Michael Witzel (born July 18, 1943 at Schwiebus, Germany, now Poland) is Wales Professor of Sanskrit at Harvard University, United States.

Biographical information

He studied Indology in Germany under Paul Thieme, H. P. Schmidt, K. Hoffmann and J. Narten as well as in Nepal under the Mīmāmsaka Jununath Pandit. At Kathmandu (1972-1978), he led the Nepal-German Manuscript Preservation Project and the Nepal Research Centre. He has taught at Tübingen (1972), Leiden (1978-1986), and at Harvard (since 1986) and has held visiting appointments at Kyoto, Paris (twice), and Tokyo.He has been teaching Sanskrit since 1972.
   He is noted for his studies of the dialects of Vedic Sanskrit, old Indian history, the development of Vedic religion, and the linguistic prehistory of South Asia. He is editor-in-chief of the Electronic Journal of Vedic Studies (EJVS) and the Harvard Oriental Series. He has been president of the Association for the Study of Language in Prehistory (ASLIP) since 1999, and was elected into the American Academy of Arts and Sciences in 2003.

Research

Witzel’s early philological work deals with the oldest texts of India, the Vedas, their manuscripts and their traditional recitation; it included some editions and translations of unknown texts (1972-).
   He studied at length the various Vedic recensions (śākhā) and their importance for the geographical spread of Vedic culture across North India and beyond. This resulted in book-length investigations of Vedic dialects (1989), the development of the Vedic canon (1997), and of Old India as such (2003).
   Shorter papers provide analyses of important religious (2004) and literary concepts of the period, such as the oldest frame story (1986, 1987), prosimetric texts (1997), the Mahabarata (2005), the concept of rebirth (1984), the 'line of progeny' (2000), splitting one's head in discussion (1987), the holy cow (1991), the Milky Way (1984), the asterism of the Seven Rsis (1995, 1999), the sage Yajnavalkya (2003), the persistence of some Vedic beliefs, in modern Hinduism (1989 2002, with S. Farmer and J.B. Henderson), as well as some modern Indocentric tendencies (2001-).
   Other work (1976-) deals with the traditions of medieval and modern Nepal, including its linguistic history, Brahmins, rituals, and kingship (1987), as well as with Old Iran and the Avesta (1972-), including its homeland (2000).
   After 1987, he's increasingly focused on the localization of Vedic texts (1987) and the evidence contained in them for early Indian history, notably that of the Rgveda and the following period, represented by the Black Yajurveda Samhitas and the Brahmanas.

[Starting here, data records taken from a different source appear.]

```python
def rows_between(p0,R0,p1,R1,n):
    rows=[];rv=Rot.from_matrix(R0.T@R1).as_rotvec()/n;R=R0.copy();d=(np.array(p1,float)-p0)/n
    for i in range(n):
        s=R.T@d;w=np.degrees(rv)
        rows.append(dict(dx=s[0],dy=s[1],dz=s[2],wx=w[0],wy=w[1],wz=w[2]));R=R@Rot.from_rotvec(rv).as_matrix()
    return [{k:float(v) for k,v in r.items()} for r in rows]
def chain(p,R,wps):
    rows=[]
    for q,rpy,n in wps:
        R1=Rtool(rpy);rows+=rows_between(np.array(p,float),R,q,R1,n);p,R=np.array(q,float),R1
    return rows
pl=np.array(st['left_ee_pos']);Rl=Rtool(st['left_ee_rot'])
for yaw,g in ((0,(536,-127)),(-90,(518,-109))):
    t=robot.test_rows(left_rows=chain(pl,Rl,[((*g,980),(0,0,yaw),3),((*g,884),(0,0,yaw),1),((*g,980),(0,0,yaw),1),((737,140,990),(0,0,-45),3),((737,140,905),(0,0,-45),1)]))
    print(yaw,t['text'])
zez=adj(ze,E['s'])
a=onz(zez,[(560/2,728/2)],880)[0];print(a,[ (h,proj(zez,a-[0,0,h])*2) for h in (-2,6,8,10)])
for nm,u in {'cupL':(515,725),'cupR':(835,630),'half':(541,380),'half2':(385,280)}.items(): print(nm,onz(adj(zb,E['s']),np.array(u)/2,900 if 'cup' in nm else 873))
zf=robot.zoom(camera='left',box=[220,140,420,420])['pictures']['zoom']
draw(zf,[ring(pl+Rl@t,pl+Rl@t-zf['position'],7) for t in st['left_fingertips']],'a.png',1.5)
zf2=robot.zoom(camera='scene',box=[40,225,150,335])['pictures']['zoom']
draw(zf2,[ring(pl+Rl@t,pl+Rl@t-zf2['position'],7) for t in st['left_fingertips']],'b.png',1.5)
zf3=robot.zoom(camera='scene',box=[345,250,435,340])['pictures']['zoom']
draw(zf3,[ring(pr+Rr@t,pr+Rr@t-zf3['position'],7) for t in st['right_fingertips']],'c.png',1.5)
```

This work has been done in close collaboration with Harvard archaeologists. Witzel aims at indicating the emergence of the Kuru tribe in the Delhi area (1989, 1995, 1997, 2003), its seminal culture and its political dominance, as well as studying the origin of late Vedic polities and the first Indian empire in eastern North India (1995, 1997, 2003).
   The linguistic aspect of earliest Indian history has been explored in a number of papers (1993, 1999, 2000, 2001) dealing with the pre-Vedic substrate languages of Northern India. These result in a substantial amount of loan words from a prefixing language similar to Austro-Asiatic (Munda, Khasi, etc.) as well as from other unidentified languages. In addition, a considerable number of Vedic and Old Iranian words are traced back to a Central Asian substrate language (1999, 2003, 2004, 2006).
   In recent years, he's explored the links between old Indian, Eurasian and other mythologies (1990, 2001, 2004-6), resulting in a new scheme of historical comparative mythology that covers most of Eurasia and the Americas ("Laurasia", cf. the related Harvard, Kyoto and Beijing conferences, 1999-2006).
   Recently, he's also published (2001-) articles criticizing what he calls "spurious interpretations" of Vedic texts and decipherments of Indus inscriptions such as that of N.S. Rajaram. At times he's questioned the linguistic nature of the so-called Indus Script (Farmer, Sproat, Witzel 2004). and at other times has suggested that para-Munda might have been the language of the Indus script.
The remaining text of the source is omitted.